7. Who should have been interviewed and was not? Or do response rates matter?
This is a sore spot for polling groups, because frankly most people do not have the interest to stop and take an 8-to-10 minute interview, especially from someone they do not know calling them up when they are likely to be busy doing something else. It’s been established as well, that democrats in recent years are more willing to take part in polls than republicans, possibly due to perceived bias on the part of the media. But it is quite important to know if the pollsters were getting one person in ten to take the poll, or only one person in fifty, because the people not interviewed matter just as much as those who do participate. Yet I have never yet seen a poll this year that publishes response rates.

14. What questions were asked?
This is a big one that a lot of folks miss. I have noticed in the details, that all of the polls are asking about the public’s opinion of the economy, and of their opinion of President Bush, even though he is not running this time. Also, I have noticed that many polls ask a question about John McCain just after asking about the voter’s opinion of President Bush, subtly linking the two men. For comparison, no questions have been asked about approval of the specific performance of either Majority Leader Reid or Speaker Pelosi, and no other politician is linked to Barack Obama in the same way that polls link President Bush to John McCain. This is a clear violation of the NCPP’s guidelines, yet it is done in absolutely every poll I have seen. Further, polls taken since Labor day have not mentioned foreign policy at all. There are no questions regarding Russia’s invasion of Georgia, nor of Iran’s nuclear weapons programs, nor about China’s intentions viz a viz Taiwan, even though these are current events which have great significance in a presidential race, yet all of the polls are ignoring them. Again, the economy-only focus betrays a bias which violates the principles of the NCPP.

I have already written extensively about polling groups manipulation of demographic weights, so I will only summarize here that in addition to party affiliation, various polling groups this year have produced polls out of demographic balance with Census norms for urban/suburban/rural participation, minority race representation, age, employment status, and income range. It should not be difficult to imagine how these manipulations might invalidate the results published by the polling groups.

When people reach this point in the discussion, an obvious question comes up; surely the polls want to be accurate, and they would have to understand that this fiddling with internal data to create a false image would destroy their credibility? And the answer to that can be phrased in a two-reminder of just how stupid people can be – “New Coke”.
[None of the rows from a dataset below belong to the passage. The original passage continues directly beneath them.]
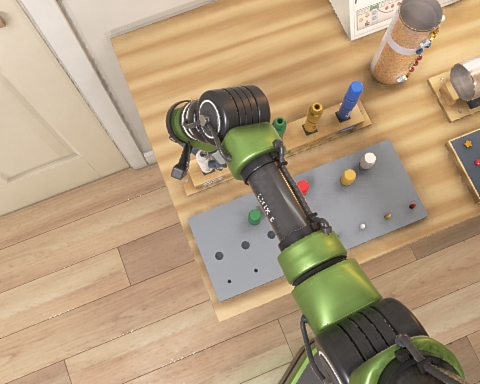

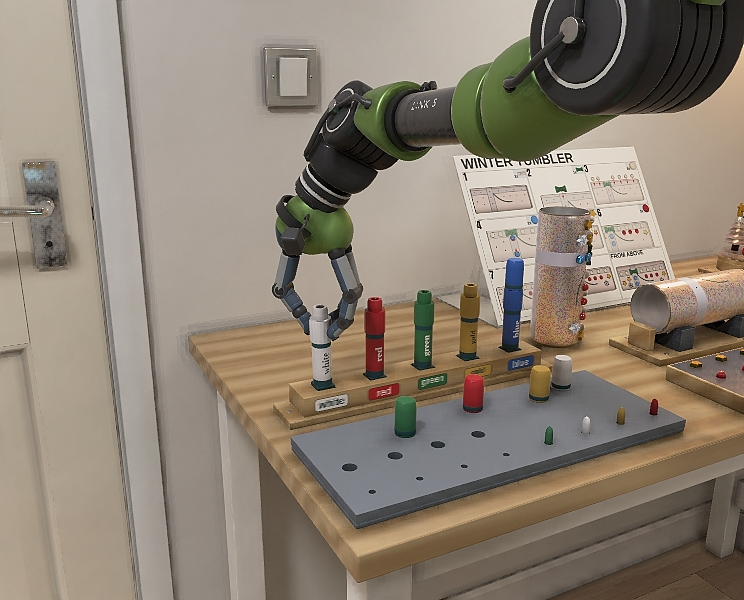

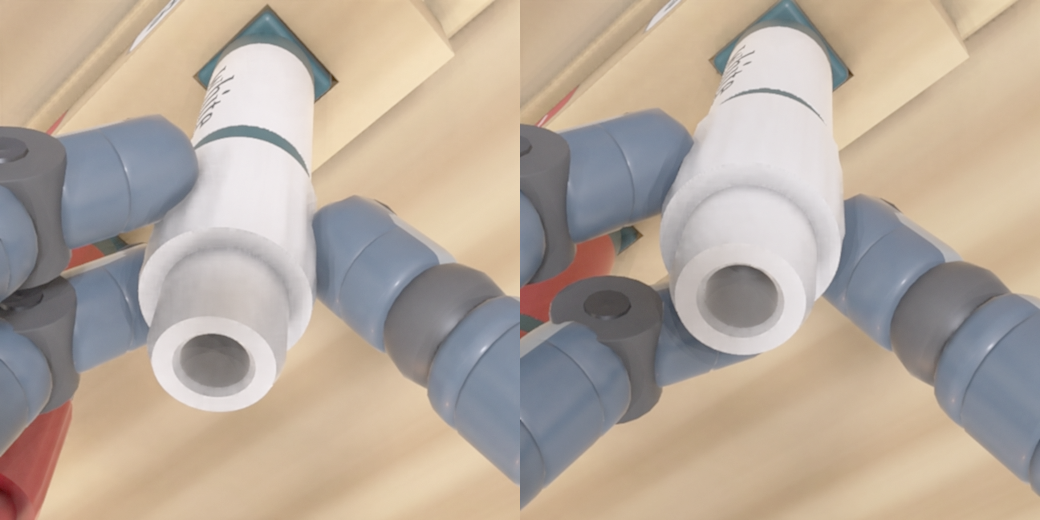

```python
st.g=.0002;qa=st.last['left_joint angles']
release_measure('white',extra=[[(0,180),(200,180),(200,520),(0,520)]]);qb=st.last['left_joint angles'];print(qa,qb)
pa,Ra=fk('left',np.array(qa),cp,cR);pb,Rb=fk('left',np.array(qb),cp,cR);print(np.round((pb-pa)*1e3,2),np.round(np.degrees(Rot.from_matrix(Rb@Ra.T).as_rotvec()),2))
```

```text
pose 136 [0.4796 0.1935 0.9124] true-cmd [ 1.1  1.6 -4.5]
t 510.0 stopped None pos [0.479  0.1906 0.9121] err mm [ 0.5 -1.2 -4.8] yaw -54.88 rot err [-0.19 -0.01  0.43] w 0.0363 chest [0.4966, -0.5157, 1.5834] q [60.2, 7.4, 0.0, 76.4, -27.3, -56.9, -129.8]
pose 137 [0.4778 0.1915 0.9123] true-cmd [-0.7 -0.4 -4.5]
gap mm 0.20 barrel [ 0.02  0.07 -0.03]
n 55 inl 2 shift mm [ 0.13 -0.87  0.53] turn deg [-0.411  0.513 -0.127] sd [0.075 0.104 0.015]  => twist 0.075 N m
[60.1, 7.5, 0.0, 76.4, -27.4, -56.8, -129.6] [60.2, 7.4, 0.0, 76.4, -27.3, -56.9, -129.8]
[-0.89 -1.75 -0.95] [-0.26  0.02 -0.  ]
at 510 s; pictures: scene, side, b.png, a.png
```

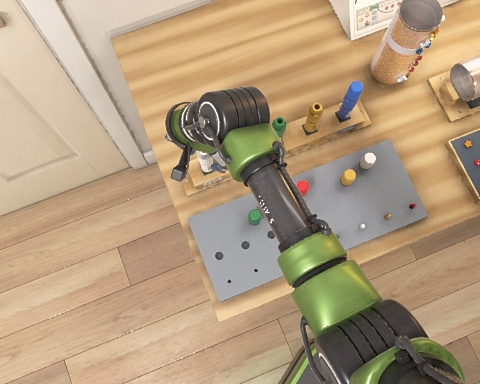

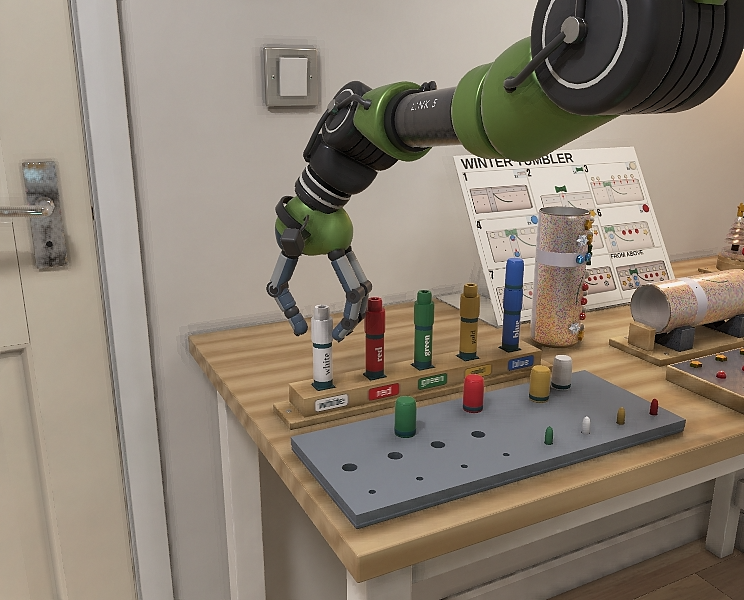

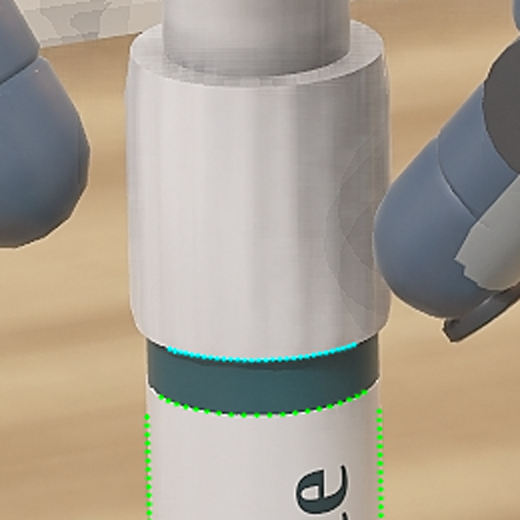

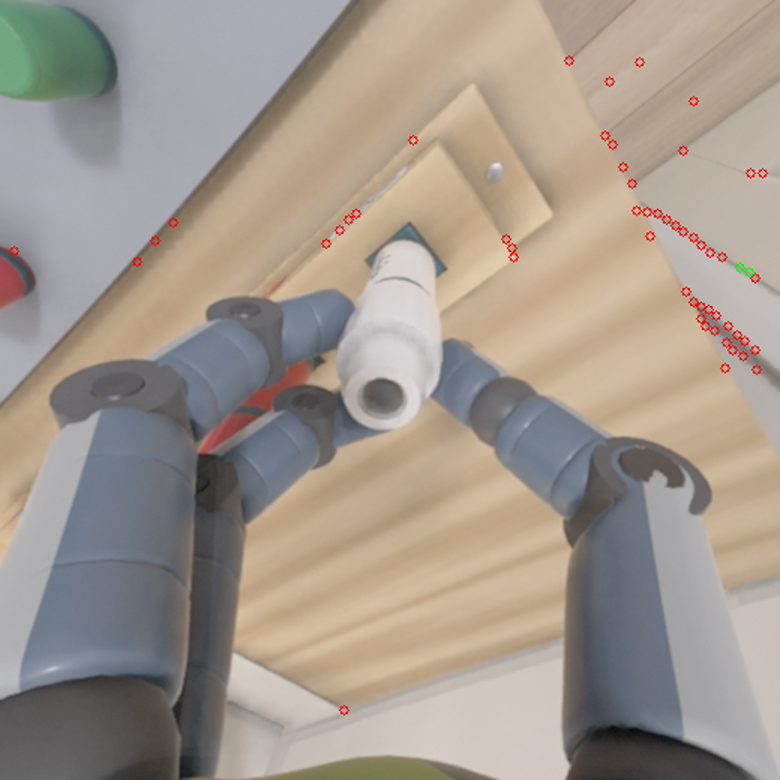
In 1985, the Coca-Cola company dominated the beverage industry around the world, and it’s flagship product was its first, the Coca-Cola soft drink, literally an icon of Americana. It would seem to be the most obvious of strategic decisions, to leave the base of the company alone. Instead, in a move never explained let alone justified by the company, Coca-Cola announced that they were eliminating Coca-Cola, and replacing their number 1 product with a new formula, called “New Coke”. Everything about the promotion was an unmitigated disaster, and later that year Coca-Cola re-introduced what they claimed was the “original formula”, named “Coke Classic”. The company tried to push “New Coke” on a public that never wanted it, and eventually gave up the next year. The “New Coke” strategy and promotion have become textbook lessons on the worst possible way to listen to customers and meet their expectations. Pretty much everything was done the wrong way, especially the arrogant way that Coca-Cola assumed their customers would accept the elimination of their favorite drink. Near as I can figure it, the essential problem came down to the fact that the company’s marketing people made all the key decisions internally, without once stepping out into the real world to test their assumptions. What seemed a great idea in development, failed miserably in Reality. Obviously, Coca-Cola never wanted to enrage its customers, to drive them to Pepsi, or to put a bullet in their stock value, but that all happened because they made an incalculably stupid strategic decision, and they lacked an effective Deming loop to test assumptions and correct the process.

This is actually not all that uncommon in business. So many people saw Enron as a company made up of crooks, that they failed to notice that Enron did have a Code of Ethics; the problem was similar to Coke, in that too many people never tested their assumptions, and by the time they realized something was wrong, it was too late to repair the damage.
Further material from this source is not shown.